Jim couldn't believe it, so he asked to see his statement. "I noticed that all the bigger items cleared first," he recalls. What did the people at the bank say when he questioned this? "They said 'no, we clear everything randomly'," he says.

But that wasn't right. As Jim discovered, his bank, like a lot of banks around the country, use a system called "high to low check processing." Rather than process checks in numerical order, or by the date they were received, the bank's computers are programmed to handle the biggest checks first.

Jean Ann Fox, of the Consumer Federation of America, explains: "Banks have figured out that if you clear the biggest check first, you can wipe out a consumer's balance in their account, then all the smaller checks that come through the same day can be bounced."

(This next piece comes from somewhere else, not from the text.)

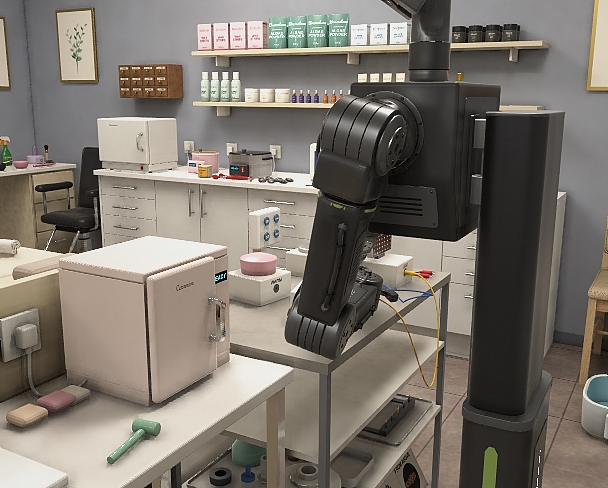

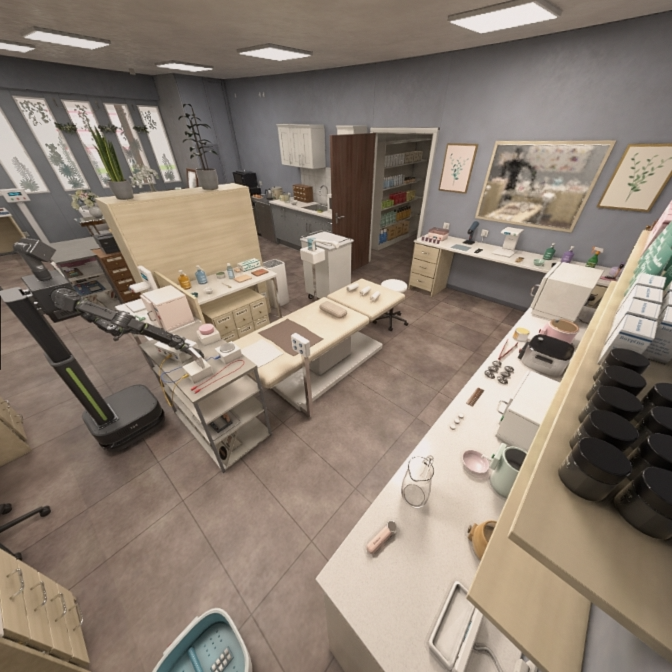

That's just what happened to Jim Menke. He bounced six checks. If the bank had cleared the checks lowest to highest, he says, he would have bounced just one.

Menke hired a lawyer and sued the bank, claiming it had used "deceptive practices."

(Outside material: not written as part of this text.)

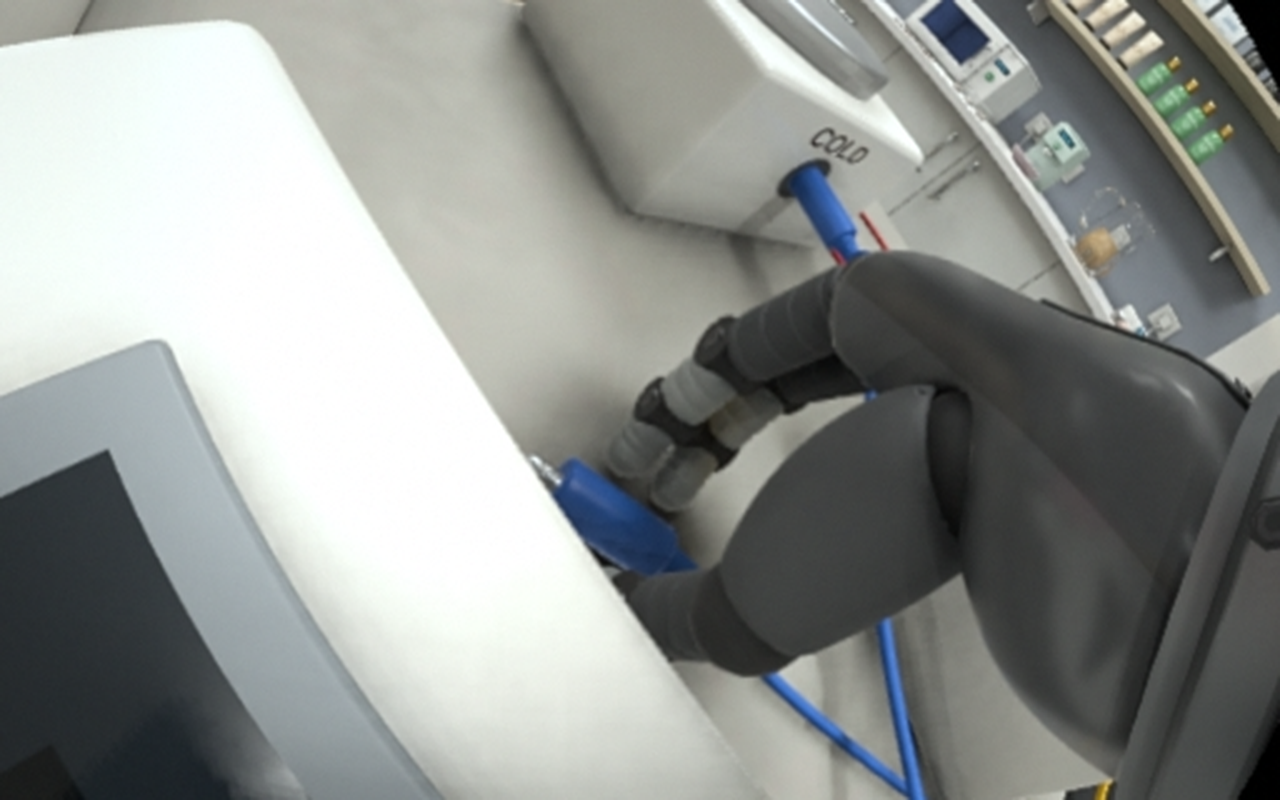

Philip Gaddy, his attorney, says the bank did not tell people about this, "and that probably is my biggest complaint."

Gaddy claims the banks that have switched to high to low check processing have only one reason to change: to boost profits by bouncing more checks. "The banks that I'm familiar with actually calculated how much more money they would make," Gaddy says.

His evidence is a First Security bank memo. It says a 1988 corporate decision to pay the biggest checks first resulted in a "net gain to the corporation" of "approximately $1.5 million annually." And, the memo says "that net gain has continued to increase each year."

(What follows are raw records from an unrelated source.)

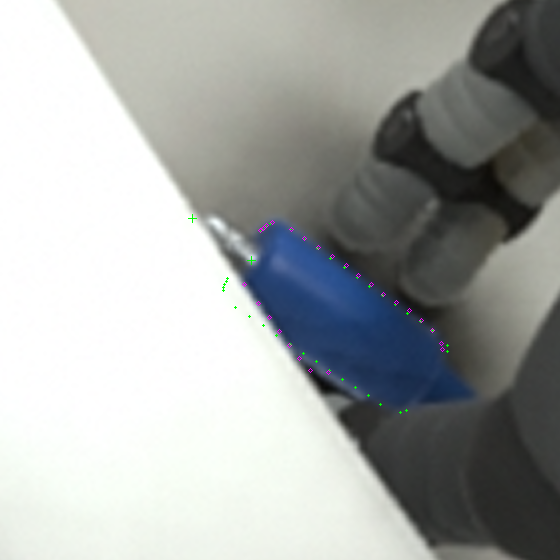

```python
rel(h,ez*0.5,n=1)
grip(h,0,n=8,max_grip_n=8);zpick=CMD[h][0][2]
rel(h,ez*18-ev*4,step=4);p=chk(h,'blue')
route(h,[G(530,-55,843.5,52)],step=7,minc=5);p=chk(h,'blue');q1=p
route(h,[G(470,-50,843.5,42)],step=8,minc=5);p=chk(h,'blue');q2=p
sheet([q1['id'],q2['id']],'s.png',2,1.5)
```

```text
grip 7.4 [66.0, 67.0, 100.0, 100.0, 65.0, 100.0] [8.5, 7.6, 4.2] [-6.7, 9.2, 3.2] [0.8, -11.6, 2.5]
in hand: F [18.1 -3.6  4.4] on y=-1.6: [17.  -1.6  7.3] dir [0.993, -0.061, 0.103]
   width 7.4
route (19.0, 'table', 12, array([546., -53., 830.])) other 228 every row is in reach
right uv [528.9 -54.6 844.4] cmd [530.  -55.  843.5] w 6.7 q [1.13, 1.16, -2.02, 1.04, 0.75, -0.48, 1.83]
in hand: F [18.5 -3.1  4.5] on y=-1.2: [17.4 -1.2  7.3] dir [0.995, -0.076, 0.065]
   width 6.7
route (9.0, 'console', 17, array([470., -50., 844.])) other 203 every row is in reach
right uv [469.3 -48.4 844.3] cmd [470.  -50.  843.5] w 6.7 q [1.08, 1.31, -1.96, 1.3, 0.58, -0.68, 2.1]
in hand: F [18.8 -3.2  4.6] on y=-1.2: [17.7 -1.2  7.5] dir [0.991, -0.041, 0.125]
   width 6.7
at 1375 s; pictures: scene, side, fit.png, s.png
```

Janet Eissenstat, of the American Bankers Association, responds, "There's not a bank in the country that would prefer a bad chec over a good check."

The nation's bankers say they can use any system they want to process checks. And they make no apologies for using the high-low payment method.

Says Eissenstat, "You know, if you want to avoid fees, the easiest way to avoid fees is to simply make sure the money is there when you write the check."

Vicki Mayhew, a bank customer, sees it differently: "They act like they're doing you a favor by paying the larger check," she says, adding a sarcastic, "Yeah, right."

The banks say most people want them to pay the bigger checks first, because those tend to be the most important ones, like the rent or the mortgage.

But Vicki and Mike Mayhew say no one at Norwest Bank asked them how they wanted their checks handled. So they've joined a number of unhappy customers who've sued the bank.

Mike explains, "I feel like I'm being used and I don't like it at all. Makes me angry."

According to the Consumer Federation of America, the banks have it all wrong. A nationwide opinion poll conducted for the Federation last spring shows that only 13 percent of those surveyed said they wanted their bank to pay the biggest checks first. Nearly two-thirds of those surveyed want their bank to process their checks in the order in which they were received.

What can you do?

  • Ask your bank how they clear checks. You may need to speak to a supervisor rather than a teller.

  • Be careful about electronic deposits and withdrawals, which make it easier than ever to write a bad check.

  • Get overdraft protection. It costs extra, but it could be a better bargain than a lot of bounce check fees.